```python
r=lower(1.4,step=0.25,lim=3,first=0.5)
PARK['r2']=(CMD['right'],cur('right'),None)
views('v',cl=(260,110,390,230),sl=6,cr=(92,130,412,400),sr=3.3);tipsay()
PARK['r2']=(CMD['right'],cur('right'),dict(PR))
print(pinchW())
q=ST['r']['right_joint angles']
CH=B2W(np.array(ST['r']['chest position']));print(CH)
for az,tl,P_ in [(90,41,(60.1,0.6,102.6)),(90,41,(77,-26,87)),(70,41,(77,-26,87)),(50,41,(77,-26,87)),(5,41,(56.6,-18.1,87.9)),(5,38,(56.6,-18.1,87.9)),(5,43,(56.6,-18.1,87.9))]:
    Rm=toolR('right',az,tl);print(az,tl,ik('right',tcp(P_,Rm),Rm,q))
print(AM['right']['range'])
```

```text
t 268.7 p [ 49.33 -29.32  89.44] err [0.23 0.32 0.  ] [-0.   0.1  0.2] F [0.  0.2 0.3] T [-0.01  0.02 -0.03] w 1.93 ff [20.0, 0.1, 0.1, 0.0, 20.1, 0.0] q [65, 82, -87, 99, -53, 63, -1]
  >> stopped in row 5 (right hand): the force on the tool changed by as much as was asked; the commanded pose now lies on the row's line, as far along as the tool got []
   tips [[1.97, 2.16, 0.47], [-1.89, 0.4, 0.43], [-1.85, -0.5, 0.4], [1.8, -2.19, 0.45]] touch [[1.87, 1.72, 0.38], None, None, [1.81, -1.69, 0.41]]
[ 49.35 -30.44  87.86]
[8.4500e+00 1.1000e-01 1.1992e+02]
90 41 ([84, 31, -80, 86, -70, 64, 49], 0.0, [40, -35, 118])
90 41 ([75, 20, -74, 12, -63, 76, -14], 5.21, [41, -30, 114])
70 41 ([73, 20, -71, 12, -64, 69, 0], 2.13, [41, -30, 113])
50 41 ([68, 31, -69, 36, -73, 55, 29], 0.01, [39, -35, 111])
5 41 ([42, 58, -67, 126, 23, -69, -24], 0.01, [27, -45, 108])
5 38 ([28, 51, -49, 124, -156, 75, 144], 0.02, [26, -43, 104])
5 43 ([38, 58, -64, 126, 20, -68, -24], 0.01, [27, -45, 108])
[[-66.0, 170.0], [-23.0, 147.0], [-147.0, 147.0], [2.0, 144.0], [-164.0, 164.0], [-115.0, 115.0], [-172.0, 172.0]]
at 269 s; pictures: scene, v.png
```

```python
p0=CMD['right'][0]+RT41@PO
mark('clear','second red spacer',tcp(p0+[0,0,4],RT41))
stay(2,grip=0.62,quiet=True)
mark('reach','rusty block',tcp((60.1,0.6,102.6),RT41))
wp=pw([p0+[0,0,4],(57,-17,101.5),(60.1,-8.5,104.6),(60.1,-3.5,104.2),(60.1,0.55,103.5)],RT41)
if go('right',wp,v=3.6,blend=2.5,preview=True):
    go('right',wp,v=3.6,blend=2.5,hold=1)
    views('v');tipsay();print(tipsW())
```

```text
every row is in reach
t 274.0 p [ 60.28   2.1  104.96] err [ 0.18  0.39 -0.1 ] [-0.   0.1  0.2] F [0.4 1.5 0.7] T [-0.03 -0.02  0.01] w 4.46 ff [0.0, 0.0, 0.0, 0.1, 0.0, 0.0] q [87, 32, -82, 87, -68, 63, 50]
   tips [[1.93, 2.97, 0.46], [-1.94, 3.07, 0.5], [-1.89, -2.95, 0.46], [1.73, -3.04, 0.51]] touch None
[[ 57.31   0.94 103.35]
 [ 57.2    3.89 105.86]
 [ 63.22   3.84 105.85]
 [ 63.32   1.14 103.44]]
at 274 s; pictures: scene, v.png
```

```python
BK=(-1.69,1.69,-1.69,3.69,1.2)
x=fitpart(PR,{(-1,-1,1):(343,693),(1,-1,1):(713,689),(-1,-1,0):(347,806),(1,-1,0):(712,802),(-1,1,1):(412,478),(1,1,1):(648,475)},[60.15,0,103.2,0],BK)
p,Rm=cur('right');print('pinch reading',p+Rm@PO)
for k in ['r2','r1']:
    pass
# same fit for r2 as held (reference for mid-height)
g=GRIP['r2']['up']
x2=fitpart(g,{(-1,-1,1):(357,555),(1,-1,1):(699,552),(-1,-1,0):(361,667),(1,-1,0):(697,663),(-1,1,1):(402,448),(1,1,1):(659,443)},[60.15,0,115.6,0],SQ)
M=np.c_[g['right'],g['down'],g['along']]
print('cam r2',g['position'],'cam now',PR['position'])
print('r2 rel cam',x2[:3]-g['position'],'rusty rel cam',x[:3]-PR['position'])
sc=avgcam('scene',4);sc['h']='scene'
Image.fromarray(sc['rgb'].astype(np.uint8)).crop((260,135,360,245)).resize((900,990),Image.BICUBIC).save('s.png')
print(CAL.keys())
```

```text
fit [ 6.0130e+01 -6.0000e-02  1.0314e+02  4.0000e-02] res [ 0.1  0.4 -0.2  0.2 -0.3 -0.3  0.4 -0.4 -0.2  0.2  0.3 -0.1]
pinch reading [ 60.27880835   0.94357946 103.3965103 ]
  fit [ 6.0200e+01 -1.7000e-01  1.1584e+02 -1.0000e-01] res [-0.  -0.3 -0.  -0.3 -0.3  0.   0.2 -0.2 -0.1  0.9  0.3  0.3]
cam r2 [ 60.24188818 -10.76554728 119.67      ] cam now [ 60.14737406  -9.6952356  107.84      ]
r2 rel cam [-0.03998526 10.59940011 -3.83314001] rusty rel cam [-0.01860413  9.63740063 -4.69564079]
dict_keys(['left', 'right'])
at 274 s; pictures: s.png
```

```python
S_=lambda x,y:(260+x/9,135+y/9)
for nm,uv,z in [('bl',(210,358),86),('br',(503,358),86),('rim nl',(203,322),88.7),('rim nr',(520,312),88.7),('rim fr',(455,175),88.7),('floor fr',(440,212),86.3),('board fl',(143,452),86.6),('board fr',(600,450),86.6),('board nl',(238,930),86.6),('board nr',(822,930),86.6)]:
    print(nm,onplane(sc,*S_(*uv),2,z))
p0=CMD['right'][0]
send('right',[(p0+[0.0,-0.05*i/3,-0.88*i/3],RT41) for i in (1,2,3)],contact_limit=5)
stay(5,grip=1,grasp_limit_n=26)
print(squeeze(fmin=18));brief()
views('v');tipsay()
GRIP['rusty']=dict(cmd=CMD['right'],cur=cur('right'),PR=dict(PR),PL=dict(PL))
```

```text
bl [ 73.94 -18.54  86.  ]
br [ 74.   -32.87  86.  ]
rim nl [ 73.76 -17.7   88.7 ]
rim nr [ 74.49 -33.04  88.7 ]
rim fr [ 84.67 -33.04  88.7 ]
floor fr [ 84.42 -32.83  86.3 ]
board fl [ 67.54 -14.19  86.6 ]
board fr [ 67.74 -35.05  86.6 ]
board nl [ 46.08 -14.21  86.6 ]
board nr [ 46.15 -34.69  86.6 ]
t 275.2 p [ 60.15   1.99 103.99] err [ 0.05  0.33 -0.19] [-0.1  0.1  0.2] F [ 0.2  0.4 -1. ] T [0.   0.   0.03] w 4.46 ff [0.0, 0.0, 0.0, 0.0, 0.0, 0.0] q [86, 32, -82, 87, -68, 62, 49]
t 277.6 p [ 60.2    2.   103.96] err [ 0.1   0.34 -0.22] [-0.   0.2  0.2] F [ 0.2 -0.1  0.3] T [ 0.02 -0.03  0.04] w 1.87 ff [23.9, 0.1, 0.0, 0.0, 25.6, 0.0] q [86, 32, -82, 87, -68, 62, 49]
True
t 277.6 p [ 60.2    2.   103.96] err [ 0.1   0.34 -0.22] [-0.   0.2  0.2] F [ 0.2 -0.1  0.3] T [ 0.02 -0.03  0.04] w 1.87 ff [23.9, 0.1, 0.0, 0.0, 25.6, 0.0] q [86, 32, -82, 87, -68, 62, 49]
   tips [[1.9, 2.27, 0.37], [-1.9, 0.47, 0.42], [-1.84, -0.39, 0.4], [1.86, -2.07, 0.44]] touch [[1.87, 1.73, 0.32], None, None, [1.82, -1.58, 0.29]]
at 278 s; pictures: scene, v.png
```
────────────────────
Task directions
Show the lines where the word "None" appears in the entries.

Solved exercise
PARK['r2']=(CMD['right'],cur('right'),None)
   tips [[1.97, 2.16, 0.47], [-1.89, 0.4, 0.43], [-1.85, -0.5, 0.4], [1.8, -2.19, 0.45]] touch [[1.87, 1.72, 0.38], None, None, [1.81, -1.69, 0.41]]
   tips [[1.93, 2.97, 0.46], [-1.94, 3.07, 0.5], [-1.89, -2.95, 0.46], [1.73, -3.04, 0.51]] touch None
   tips [[1.9, 2.27, 0.37], [-1.9, 0.47, 0.42], [-1.84, -0.39, 0.4], [1.86, -2.07, 0.44]] touch [[1.87, 1.73, 0.32], None, None, [1.82, -1.58, 0.29]]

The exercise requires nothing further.